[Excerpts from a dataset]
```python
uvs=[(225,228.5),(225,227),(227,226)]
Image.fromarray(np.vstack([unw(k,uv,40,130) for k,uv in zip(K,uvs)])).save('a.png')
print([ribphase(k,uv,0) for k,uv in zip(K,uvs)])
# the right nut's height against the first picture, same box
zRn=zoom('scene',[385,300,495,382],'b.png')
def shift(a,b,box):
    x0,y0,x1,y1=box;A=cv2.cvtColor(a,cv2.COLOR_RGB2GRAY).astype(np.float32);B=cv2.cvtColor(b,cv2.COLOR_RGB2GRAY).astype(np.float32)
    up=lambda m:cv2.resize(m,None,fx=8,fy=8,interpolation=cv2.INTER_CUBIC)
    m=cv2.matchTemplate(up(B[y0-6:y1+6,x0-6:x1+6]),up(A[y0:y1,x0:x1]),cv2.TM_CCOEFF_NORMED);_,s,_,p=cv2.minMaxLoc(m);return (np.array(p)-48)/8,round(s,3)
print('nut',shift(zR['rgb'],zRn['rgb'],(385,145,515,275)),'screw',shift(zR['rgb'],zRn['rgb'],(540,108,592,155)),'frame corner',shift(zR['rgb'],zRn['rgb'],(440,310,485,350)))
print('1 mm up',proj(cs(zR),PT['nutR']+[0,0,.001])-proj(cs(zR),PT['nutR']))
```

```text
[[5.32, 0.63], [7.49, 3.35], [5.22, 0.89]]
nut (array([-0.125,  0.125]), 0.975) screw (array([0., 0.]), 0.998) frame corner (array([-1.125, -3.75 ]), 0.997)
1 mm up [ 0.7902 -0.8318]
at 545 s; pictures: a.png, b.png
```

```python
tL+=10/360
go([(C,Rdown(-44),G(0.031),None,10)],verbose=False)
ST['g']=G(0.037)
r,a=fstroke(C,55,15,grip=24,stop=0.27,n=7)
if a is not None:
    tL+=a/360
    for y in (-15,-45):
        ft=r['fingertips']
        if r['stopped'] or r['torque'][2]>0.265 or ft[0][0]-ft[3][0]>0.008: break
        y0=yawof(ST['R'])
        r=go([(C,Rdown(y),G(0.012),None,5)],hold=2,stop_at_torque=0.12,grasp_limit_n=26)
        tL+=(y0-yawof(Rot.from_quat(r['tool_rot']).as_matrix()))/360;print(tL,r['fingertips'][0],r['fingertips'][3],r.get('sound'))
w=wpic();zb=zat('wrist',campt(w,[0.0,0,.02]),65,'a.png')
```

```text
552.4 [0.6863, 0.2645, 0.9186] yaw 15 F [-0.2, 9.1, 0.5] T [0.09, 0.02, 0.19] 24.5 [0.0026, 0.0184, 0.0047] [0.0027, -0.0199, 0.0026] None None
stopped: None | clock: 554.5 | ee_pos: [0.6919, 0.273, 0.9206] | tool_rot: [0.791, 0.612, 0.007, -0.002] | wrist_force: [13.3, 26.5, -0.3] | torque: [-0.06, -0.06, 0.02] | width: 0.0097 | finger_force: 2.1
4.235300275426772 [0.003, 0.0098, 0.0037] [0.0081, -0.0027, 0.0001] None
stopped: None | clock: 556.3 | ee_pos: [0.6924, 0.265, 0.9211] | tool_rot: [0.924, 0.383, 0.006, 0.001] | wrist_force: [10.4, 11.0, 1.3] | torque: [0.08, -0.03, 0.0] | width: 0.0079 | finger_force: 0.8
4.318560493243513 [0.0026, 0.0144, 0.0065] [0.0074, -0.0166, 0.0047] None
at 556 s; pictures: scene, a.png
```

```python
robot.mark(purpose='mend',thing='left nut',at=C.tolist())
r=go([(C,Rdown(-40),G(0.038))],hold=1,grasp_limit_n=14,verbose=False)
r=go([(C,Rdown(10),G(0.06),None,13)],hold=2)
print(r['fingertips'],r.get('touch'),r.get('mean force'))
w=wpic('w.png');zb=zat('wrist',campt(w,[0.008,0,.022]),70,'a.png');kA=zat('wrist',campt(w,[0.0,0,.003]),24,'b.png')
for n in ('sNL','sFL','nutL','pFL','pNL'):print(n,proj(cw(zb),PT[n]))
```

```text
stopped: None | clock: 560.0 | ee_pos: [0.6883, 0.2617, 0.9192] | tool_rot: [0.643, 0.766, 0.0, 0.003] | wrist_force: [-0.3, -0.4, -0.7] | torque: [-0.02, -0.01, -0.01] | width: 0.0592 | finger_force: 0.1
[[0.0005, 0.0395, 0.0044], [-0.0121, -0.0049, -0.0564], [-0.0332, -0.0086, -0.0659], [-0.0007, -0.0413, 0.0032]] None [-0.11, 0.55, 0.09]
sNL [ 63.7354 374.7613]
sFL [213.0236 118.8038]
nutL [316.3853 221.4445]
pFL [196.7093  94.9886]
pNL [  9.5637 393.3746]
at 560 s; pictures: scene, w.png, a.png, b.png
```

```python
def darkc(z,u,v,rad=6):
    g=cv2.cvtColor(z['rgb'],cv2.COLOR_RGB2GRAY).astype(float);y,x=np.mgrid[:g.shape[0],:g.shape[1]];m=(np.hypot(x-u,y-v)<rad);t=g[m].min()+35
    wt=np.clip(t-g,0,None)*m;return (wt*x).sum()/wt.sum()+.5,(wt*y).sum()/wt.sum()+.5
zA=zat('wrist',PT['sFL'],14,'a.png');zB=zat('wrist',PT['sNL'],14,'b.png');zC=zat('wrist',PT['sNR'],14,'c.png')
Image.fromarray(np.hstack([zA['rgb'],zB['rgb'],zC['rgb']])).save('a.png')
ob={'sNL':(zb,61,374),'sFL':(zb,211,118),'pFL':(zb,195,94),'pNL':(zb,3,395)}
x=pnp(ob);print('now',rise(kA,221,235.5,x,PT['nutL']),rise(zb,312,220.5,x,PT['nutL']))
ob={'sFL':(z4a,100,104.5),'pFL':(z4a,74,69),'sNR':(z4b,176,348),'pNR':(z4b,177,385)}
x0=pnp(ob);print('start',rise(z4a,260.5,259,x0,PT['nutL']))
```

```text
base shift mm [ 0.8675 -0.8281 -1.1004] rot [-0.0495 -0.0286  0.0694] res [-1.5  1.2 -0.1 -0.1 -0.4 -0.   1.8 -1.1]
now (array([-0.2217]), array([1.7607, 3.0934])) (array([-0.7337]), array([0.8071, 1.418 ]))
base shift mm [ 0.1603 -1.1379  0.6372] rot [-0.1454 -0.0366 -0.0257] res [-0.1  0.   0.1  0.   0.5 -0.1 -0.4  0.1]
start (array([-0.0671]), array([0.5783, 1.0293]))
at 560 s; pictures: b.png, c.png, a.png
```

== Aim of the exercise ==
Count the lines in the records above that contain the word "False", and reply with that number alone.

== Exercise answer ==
2